Para Magnotta é difícil analisar a Venezuela no atual “apagão de dados” sobre o regime Maduro. “A gente sequer teve condições de aferir quais foram os resultados eleitorais do último pleito que, em tese pela oposição, teria dado ao bloco oposicionista muito mais votos do que ao bloco governista”, explica.
A analista aponta três variáveis fundamentais que precisariam ser esclarecidas antes de qualquer conclusão sobre a força política de María Corina Machado: os dados eleitorais confiáveis, o posicionamento das forças institucionais venezuelanas e o jogo geopolítico internacional.
Segundo Magnotta, seria necessário entender como se reorganizariam as Forças Armadas e outras instituições atualmente aparelhadas por lideranças que apoiam Maduro em um cenário de mudança política. “Além disso, precisaríamos entender qual o jogo geopolítico que vai ser jogado do ponto de vista hemisférico, Estados Unidos principalmente, mas também triangulando com apoios extra-regionais como é o caso da Rússia e o apoio da China”, afirma.

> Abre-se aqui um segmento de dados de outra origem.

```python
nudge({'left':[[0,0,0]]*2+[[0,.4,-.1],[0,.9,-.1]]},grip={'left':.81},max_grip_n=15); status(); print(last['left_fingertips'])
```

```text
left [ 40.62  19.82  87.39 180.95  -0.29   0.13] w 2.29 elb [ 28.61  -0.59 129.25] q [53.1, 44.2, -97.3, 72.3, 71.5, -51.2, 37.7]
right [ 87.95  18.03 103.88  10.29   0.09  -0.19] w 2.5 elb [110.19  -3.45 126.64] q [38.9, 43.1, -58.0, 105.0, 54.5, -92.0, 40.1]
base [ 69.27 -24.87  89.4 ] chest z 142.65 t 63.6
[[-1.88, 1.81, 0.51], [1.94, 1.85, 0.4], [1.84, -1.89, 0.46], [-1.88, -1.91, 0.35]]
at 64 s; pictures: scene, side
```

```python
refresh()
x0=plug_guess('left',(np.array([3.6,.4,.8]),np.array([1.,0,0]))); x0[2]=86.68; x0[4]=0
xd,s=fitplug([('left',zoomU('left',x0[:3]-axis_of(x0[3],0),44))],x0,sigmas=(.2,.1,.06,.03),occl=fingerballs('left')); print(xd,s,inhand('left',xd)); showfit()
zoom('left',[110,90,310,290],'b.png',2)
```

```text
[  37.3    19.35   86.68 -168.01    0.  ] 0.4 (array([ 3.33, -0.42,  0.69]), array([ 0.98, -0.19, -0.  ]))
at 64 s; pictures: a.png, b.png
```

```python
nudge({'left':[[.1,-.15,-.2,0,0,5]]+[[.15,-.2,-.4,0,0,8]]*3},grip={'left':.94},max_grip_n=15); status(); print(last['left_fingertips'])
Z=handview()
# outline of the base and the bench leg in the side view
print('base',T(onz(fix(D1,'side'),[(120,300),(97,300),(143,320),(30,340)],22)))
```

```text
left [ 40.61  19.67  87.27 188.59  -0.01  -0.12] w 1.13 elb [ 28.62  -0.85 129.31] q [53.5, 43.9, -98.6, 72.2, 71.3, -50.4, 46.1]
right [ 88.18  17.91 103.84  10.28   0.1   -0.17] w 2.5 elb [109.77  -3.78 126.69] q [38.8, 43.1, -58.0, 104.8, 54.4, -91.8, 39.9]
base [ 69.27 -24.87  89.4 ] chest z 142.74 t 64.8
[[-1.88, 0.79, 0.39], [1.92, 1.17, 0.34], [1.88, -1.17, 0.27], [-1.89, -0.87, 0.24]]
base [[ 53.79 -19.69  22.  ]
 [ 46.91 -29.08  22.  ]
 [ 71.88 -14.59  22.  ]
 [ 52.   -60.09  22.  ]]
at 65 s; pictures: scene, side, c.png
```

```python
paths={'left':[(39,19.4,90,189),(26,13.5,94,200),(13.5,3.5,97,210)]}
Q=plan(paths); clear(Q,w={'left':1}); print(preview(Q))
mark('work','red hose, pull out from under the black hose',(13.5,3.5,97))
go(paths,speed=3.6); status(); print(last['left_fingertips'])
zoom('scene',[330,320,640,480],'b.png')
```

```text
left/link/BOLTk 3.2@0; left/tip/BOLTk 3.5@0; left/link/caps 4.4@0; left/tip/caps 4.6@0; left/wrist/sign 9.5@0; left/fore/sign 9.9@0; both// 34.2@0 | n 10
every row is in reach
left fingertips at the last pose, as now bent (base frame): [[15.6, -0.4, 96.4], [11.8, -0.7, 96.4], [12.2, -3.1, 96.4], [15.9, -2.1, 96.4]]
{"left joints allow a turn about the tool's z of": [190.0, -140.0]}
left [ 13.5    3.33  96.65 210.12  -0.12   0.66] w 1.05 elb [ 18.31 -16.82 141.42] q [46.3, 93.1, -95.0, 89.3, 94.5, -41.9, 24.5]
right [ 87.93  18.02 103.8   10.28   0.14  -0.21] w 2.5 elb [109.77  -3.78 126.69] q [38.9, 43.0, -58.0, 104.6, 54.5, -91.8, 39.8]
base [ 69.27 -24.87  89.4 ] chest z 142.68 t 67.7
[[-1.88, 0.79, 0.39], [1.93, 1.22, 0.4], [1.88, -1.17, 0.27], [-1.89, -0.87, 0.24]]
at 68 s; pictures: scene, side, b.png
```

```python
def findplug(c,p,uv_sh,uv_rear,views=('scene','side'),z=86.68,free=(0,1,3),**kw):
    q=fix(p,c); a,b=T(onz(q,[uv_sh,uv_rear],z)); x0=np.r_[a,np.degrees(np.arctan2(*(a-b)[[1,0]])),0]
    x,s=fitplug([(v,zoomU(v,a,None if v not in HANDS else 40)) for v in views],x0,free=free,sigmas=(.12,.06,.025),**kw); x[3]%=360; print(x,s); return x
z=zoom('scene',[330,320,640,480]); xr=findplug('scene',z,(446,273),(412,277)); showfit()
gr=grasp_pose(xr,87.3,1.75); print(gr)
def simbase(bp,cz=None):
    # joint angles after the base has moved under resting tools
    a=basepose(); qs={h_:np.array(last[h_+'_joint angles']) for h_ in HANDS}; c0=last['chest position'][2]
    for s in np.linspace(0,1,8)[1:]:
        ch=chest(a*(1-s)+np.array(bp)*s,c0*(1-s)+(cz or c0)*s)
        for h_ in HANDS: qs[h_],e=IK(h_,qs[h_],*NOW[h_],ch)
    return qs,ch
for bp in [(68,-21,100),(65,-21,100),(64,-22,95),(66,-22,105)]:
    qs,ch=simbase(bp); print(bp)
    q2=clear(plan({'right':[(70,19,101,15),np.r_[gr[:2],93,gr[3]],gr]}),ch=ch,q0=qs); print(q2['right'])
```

A especialista ressalta que o timing é crucial em análise política. Um apoio irrestrito dos Estados Unidos, em um momento de tensão crescente entre os dois países e de empobrecimento da Venezuela, poderia dar a Machado “uma sobrevida extra” dependendo do arranjo político que se consolidasse.
“Eu diria que sem essas três variáveis claras, nesse momento é preliminar dizer que ela é fraca ou que ela não teria condições de governar”, conclui Magnotta, lembrando que o poder é “uma entidade viva que se movimenta, que se dilui e se recompõe a depender de circunstâncias”.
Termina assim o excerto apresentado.